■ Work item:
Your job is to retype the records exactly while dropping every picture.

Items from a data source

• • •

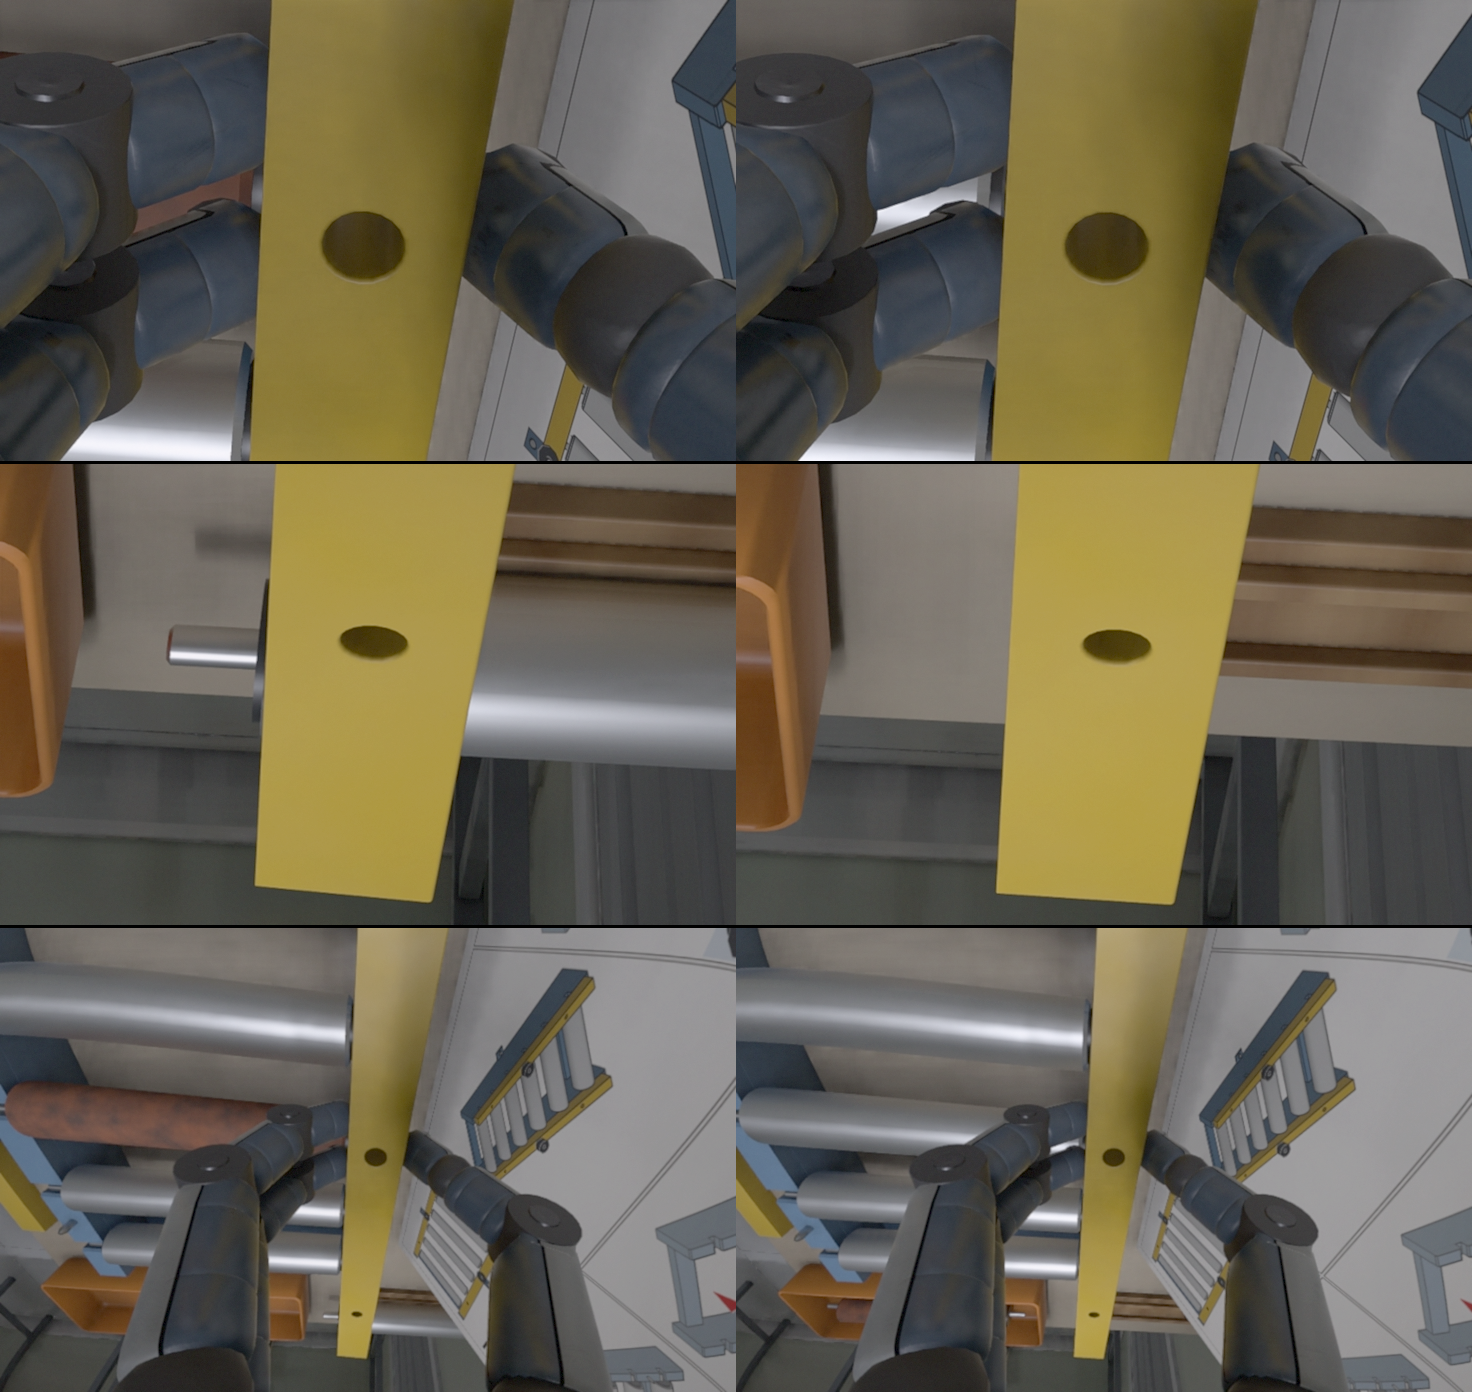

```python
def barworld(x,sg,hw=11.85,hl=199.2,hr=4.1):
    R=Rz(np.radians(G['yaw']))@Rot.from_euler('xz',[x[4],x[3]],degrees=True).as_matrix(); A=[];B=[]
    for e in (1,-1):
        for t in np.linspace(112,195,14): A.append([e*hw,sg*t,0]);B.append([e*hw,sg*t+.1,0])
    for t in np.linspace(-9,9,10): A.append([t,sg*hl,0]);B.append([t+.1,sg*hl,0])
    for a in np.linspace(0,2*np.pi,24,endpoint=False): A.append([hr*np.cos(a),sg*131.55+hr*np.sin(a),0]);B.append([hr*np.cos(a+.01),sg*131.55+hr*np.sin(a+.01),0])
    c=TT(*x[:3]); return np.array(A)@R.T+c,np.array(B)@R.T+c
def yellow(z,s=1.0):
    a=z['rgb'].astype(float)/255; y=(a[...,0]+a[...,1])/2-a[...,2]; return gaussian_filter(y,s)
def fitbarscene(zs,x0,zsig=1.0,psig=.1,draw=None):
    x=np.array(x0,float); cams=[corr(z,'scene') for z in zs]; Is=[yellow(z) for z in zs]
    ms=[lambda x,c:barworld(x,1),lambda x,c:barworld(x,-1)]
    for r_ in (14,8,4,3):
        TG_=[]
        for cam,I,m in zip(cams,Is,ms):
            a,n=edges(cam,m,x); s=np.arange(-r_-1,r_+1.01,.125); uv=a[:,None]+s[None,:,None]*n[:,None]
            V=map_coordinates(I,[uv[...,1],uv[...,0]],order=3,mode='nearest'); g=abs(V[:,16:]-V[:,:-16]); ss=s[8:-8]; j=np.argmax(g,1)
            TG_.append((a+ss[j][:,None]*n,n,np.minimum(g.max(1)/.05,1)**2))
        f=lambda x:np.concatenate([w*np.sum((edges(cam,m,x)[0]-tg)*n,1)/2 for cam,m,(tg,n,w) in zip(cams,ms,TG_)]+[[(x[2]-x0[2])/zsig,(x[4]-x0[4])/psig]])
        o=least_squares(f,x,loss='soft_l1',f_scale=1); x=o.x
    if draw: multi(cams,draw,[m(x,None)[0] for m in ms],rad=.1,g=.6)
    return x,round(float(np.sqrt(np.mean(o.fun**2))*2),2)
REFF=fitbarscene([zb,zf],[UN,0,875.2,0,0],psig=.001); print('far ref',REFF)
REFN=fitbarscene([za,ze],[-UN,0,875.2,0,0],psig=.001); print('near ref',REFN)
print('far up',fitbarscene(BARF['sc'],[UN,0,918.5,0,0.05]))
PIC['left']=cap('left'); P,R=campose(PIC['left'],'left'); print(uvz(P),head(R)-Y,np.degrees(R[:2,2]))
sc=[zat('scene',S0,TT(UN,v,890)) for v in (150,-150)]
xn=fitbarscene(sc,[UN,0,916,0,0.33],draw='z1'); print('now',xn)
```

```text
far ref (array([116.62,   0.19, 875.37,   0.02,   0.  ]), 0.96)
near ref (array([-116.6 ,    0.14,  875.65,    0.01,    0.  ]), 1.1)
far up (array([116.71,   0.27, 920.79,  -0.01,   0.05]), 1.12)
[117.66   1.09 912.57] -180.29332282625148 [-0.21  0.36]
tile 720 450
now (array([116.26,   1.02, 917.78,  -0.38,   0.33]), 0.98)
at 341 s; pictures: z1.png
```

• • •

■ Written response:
```python
def barworld(x,sg,hw=11.85,hl=199.2,hr=4.1):
    R=Rz(np.radians(G['yaw']))@Rot.from_euler('xz',[x[4],x[3]],degrees=True).as_matrix(); A=[];B=[]
    for e in (1,-1):
        for t in np.linspace(112,195,14): A.append([e*hw,sg*t,0]);B.append([e*hw,sg*t+.1,0])
    for t in np.linspace(-9,9,10): A.append([t,sg*hl,0]);B.append([t+.1,sg*hl,0])
    for a in np.linspace(0,2*np.pi,24,endpoint=False): A.append([hr*np.cos(a),sg*131.55+hr*np.sin(a),0]);B.append([hr*np.cos(a+.01),sg*131.55+hr*np.sin(a+.01),0])
    c=TT(*x[:3]); return np.array(A)@R.T+c,np.array(B)@R.T+c
def yellow(z,s=1.0):
    a=z['rgb'].astype(float)/255; y=(a[...,0]+a[...,1])/2-a[...,2]; return gaussian_filter(y,s)
def fitbarscene(zs,x0,zsig=1.0,psig=.1,draw=None):
    x=np.array(x0,float); cams=[corr(z,'scene') for z in zs]; Is=[yellow(z) for z in zs]
    ms=[lambda x,c:barworld(x,1),lambda x,c:barworld(x,-1)]
    for r_ in (14,8,4,3):
        TG_=[]
        for cam,I,m in zip(cams,Is,ms):
            a,n=edges(cam,m,x); s=np.arange(-r_-1,r_+1.01,.125); uv=a[:,None]+s[None,:,None]*n[:,None]
            V=map_coordinates(I,[uv[...,1],uv[...,0]],order=3,mode='nearest'); g=abs(V[:,16:]-V[:,:-16]); ss=s[8:-8]; j=np.argmax(g,1)
            TG_.append((a+ss[j][:,None]*n,n,np.minimum(g.max(1)/.05,1)**2))
        f=lambda x:np.concatenate([w*np.sum((edges(cam,m,x)[0]-tg)*n,1)/2 for cam,m,(tg,n,w) in zip(cams,ms,TG_)]+[[(x[2]-x0[2])/zsig,(x[4]-x0[4])/psig]])
        o=least_squares(f,x,loss='soft_l1',f_scale=1); x=o.x
    if draw: multi(cams,draw,[m(x,None)[0] for m in ms],rad=.1,g=.6)
    return x,round(float(np.sqrt(np.mean(o.fun**2))*2),2)
REFF=fitbarscene([zb,zf],[UN,0,875.2,0,0],psig=.001); print('far ref',REFF)
REFN=fitbarscene([za,ze],[-UN,0,875.2,0,0],psig=.001); print('near ref',REFN)
print('far up',fitbarscene(BARF['sc'],[UN,0,918.5,0,0.05]))
PIC['left']=cap('left'); P,R=campose(PIC['left'],'left'); print(uvz(P),head(R)-Y,np.degrees(R[:2,2]))
sc=[zat('scene',S0,TT(UN,v,890)) for v in (150,-150)]
xn=fitbarscene(sc,[UN,0,916,0,0.33],draw='z1'); print('now',xn)
```

```text
far ref (array([116.62,   0.19, 875.37,   0.02,   0.  ]), 0.96)
near ref (array([-116.6 ,    0.14,  875.65,    0.01,    0.  ]), 1.1)
far up (array([116.71,   0.27, 920.79,  -0.01,   0.05]), 1.12)
[117.66   1.09 912.57] -180.29332282625148 [-0.21  0.36]
tile 720 450
now (array([116.26,   1.02, 917.78,  -0.38,   0.33]), 0.98)
at 341 s; pictures: z1.png
```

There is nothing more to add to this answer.